Why indeed not? A modern tractor has a luxurious interior already with air-conditioning, bouncy seats and numerous joysticks and computer screens, it would take very little to design in a few more seats, a walnut dash and a GPS. Maybe some of the space normally given at the back to be able to see the 3 point linkage out of the rear window could be given up as boot-space.

Naturally, hydraulics, PTO and three point linkage would be retained (initially, at least) to really show off to those peasants who can only afford Range Rovers. This could also leaves the possibility for the creation of interesting urban attachments.

In cities, I would imagine that there would be little need for these to go faster than 30mph, but I bet with a higher gear than usual a modern tractor could get to at least 40mph: I know we've had our Unimog of the 1970s up to 55mph, and the JCB Fastrac can get to 50mph.

If you don't know what I mean about tractor cabs being close to luxurious, see [link]s.

In fact, according to the Massey Ferguson link, it seems that they already have GPS units in them, so that is one fewer thing to add to your Chelsea tractor.

I'm disappointed by no category for 'Tractor' by the way.

TomP, Nov 21 2011

Massey Ferguson's latest http://www.masseyfe...mf7600VIP/tour.html
Not for dial-up connections! Look at the interior and the controls sections. [TomP, Nov 21 2011]

Random chioce from Same http://www.same-tra..._CABIN&idproduct=28
Just add a walnut dash and a seat or two. [TomP, Nov 21 2011]

Reason people keep their distance from tractors in the city https://www.youtube...watch?v=CYJHKyIUeNk
[pashute, Nov 08 2015]

[link]






       I forsee parking problems...
xandram, Nov 21 2011
  

       I seem to recall Top Gear's Jeremy Clarkson driving a tractor in an urban area, with predictably disastrous results.
infidel, Nov 22 2011
  

       The almighty Unimog, despite appearances, is in fact a truck.
Alterother, Nov 22 2011
  

       I would argue that appearances are all that a Unimog has to make it a truck: it even has crawler and super-crawler gears, three point linkage, hydraulics and front and rear PTOs as standard. But some are used as trucks. Thinking about it, there was an urbanised Unimog which sold particularly well in Dubai. Called the 'Black Edition'.
TomP, Nov 23 2011
  

       My duece-anna-half has all of those features as well (save that it has only one crawler range, and I do not own the optional 3-point hitch kit), but nobody would call it a tractor. Militaries across the world use Unimogs and classify them as trucks. Sometimes they're called things like 'all-terrain transport/cargo vehicles', but that's just a fancy name for 'big gnarly truck'. 'Tractor' is also a word with many definitions, but the line must be drawn somewhere; Unimogs and their ilk are designed to run on roads for extended trips, whereas agricultural tractors are not.   

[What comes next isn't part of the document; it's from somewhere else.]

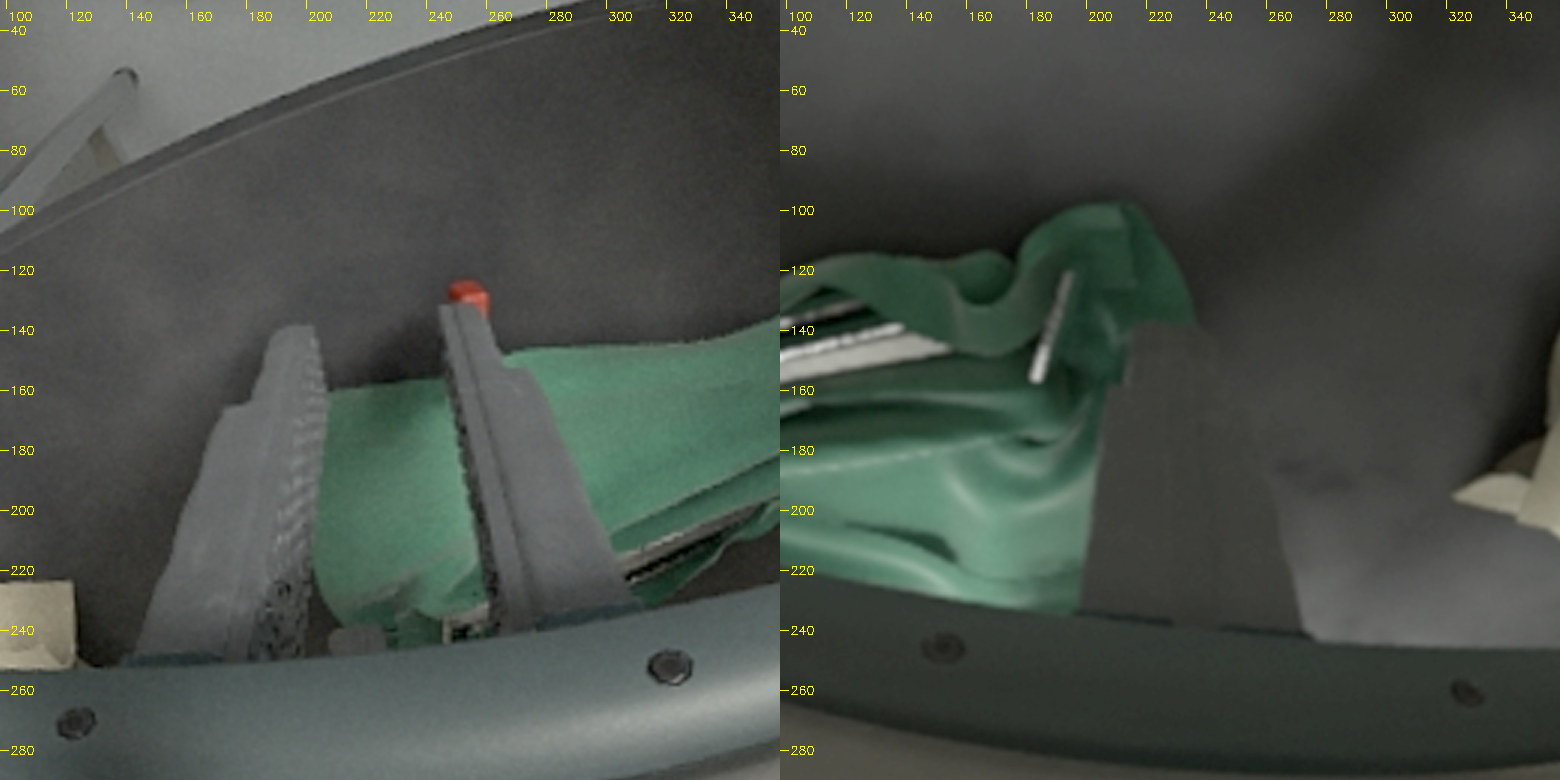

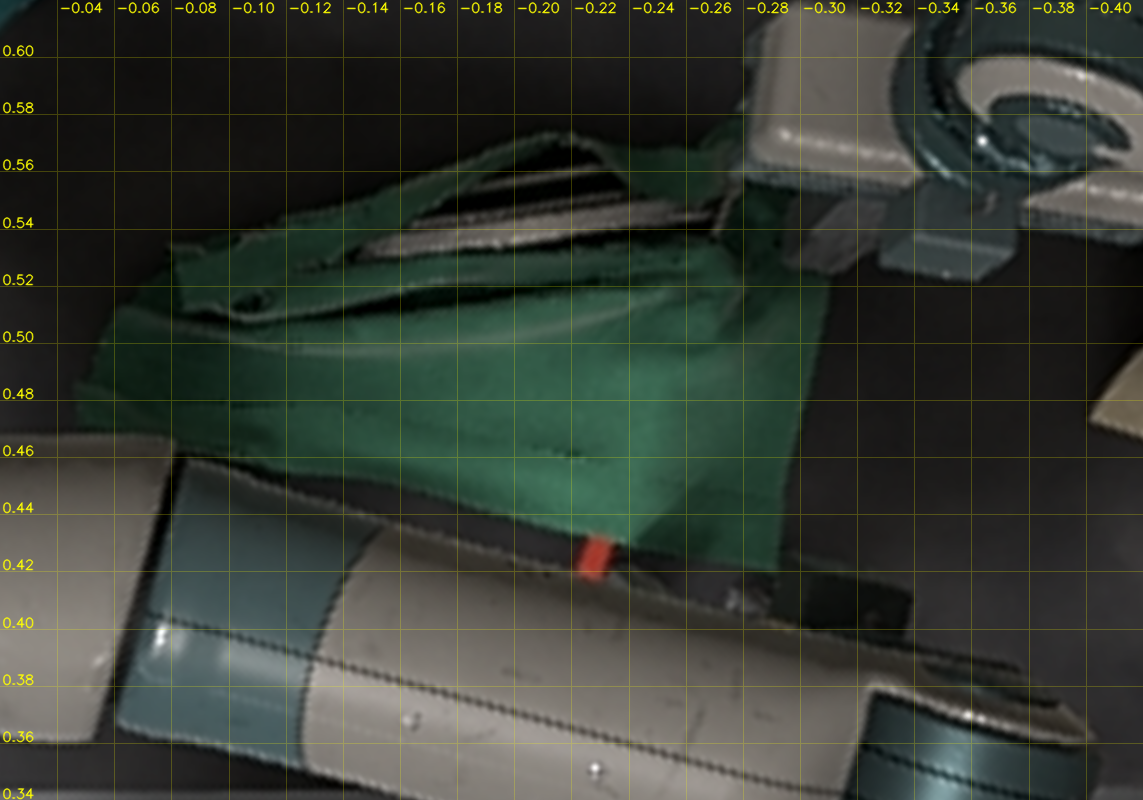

       I hate to be a nit-picker, but I love 'Mogs and won't have them sullied in this fashion.
Alterother, Nov 23 2011
  

       Fair enough - I will admit that the word 'truck' never escapes my descriptions of 'mogs to the uninitiated. There is certainly a case both ways, as it does have features of both, as was the idea when first deisgned in 1946. The original was intended as an agricultural vehicle which could also be driven on the road. Modern ones are probably more for driving on (and heavily off) the road but can also be used as an agricultural vehicle.   

       However, the original point of mentioning Unimogs was to demonstrate that with an engine which would not be out of place in a tractor and a gearbox which has higher gear ratios than usually found in tractors, existing technology should be able to boost these urban tractors to at least 50mph.
TomP, Nov 24 2011
  

       //urbanised Unimog which sold particularly well in Dubai// I haven't seen one in my 11 years here.   

       The word tractor was taken from Latin, being the agent noun of trahere "to pull". The first recorded use of the word meaning "an engine or vehicle for pulling wagons or ploughs" occurred in 1901, displacing the earlier term traction engine (1859).   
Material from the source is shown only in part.